Financial Sustainability part 1: Productivity

Someone said that in order to get the attention of the post-millennial generation(s), the words “sustainability” and “diversity” need to be used in the lead sentence. Mission accomplished!

HR’s focus in healthcare

My whole approach to HR in the healthcare industry is that financial sustainability is critical, that productivity management skills are essential to achieving this, and that HR should own those skills and drive those processes.

While outside firms are slicing off many of the HR functions (and often doing them better), HR can add real value by focusing on strategies and techniques that maximize the bottom line. This should be a natural fit in a labor intensive industry. If being profit minded scares you, think of it as a means to increase the flexibility and options for the organization.

I have written numerous posts on this and most can be found under the “productivity category”, However, I want to write a series of posts on financial sustainability of healthcare systems and use a 2012 report by the World Economic Form in conjunction with McKinsey and Company that was titled, “The Financial Sustainability of Health Systems A Case for Change”.

Yes, the report is now eight years old. However, it was forecasting industry trends through 2040. Now that we are one-third through that period, it is interesting to review some of their projections and see if they are holding true.

The report obviously was looking at healthcare through a macro lens–healthcare industry on a national and international level. They compared the challenges faced by developed countries as well as those less developed. Their observations and proposed remedies are fascinating as they seem to apply on the local or “micro” level as well.

After analysis of the existing conditions, they identified productivity growth in the healthcare sector as critical. ( I feel vindicated!) The labeled it as the most important way for health systems to create value. The report stated that over the past 40 years, productivity gains were the principle driver of GDP growth in many European countries and the US.

3 challenges for improving productivity

While productivity gains were critical, the report identifed 3 principle reasons that would make it difficult to achieve in the health sector:

  1. Health systems are “sticky”. This is because public resistance blocks radical change; the result is that inefficient providers persist. Furthermore, modern management practices (e.g., robust performance management or service line reporting) are too often resisted by powerful vested interests.
  2. Health systems cannot outsource to low-cost settings.
  3. Health systems cannot easily replace labor by capital.

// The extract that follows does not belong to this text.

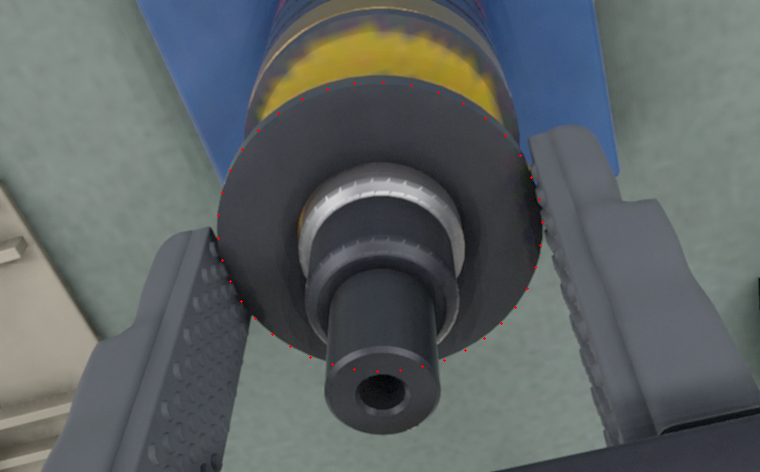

Healthcare is an intrinsically labor-intensive sector.

Are these still true? Absolutely. It is imperative that HR be the change agent to lead radical change. After all, our toolbox should include the skills to minimize resistance. We control the recruitment processes, salaries/incentives, employee relations tools, training functions. We should be able to bring these to bear on achieving productivity gains.

Can’t outsource to low-cost settings? There is a better idea–become the low-cost setting! In a labor-intensive industry, productivity gains lead the way to financial sustainability. I didn’t say that, the World Economic Forum did.

While healthcare will remain labor-intensive for the foreseeable future, it then becomes imperative to improve internal processes and reduce labor costs if they cannot be replaced.

Who else?

Many HR professionals are reluctant to embrace leading the productivity improvement effort. However, in my organizations, I wanted HR to “own” the utilization and management of the human resources. HR should be the experts in this. It constantly surprises me that HR is willing to give this aspect of the “people function” to someone else.

Let me end with a question, if you don’t think HR should be managing this function, then who in your organization should be?